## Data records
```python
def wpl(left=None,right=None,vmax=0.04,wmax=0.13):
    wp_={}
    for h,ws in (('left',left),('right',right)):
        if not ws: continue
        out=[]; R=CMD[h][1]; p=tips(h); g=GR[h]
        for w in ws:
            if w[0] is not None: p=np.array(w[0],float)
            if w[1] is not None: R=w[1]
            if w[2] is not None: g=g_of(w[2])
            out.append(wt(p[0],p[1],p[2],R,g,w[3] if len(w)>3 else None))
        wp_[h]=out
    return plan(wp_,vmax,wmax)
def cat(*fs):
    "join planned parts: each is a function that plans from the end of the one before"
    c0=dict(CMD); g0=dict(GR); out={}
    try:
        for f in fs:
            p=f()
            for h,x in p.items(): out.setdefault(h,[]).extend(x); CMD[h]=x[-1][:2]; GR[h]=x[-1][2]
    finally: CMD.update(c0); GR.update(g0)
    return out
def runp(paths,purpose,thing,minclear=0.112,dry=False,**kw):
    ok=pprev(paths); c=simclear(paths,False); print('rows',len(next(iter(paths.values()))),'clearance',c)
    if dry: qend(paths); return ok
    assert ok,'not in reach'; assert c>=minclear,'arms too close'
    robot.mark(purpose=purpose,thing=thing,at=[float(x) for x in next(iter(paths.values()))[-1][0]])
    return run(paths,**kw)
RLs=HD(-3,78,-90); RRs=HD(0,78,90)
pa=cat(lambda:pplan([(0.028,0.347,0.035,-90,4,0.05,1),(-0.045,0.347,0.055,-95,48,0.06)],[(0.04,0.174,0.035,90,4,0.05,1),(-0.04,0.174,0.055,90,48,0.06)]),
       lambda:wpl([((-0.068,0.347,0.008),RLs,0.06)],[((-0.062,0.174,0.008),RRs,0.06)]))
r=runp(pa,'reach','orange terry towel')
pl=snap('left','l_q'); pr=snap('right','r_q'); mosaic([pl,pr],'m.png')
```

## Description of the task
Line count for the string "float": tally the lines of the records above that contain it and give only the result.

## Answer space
2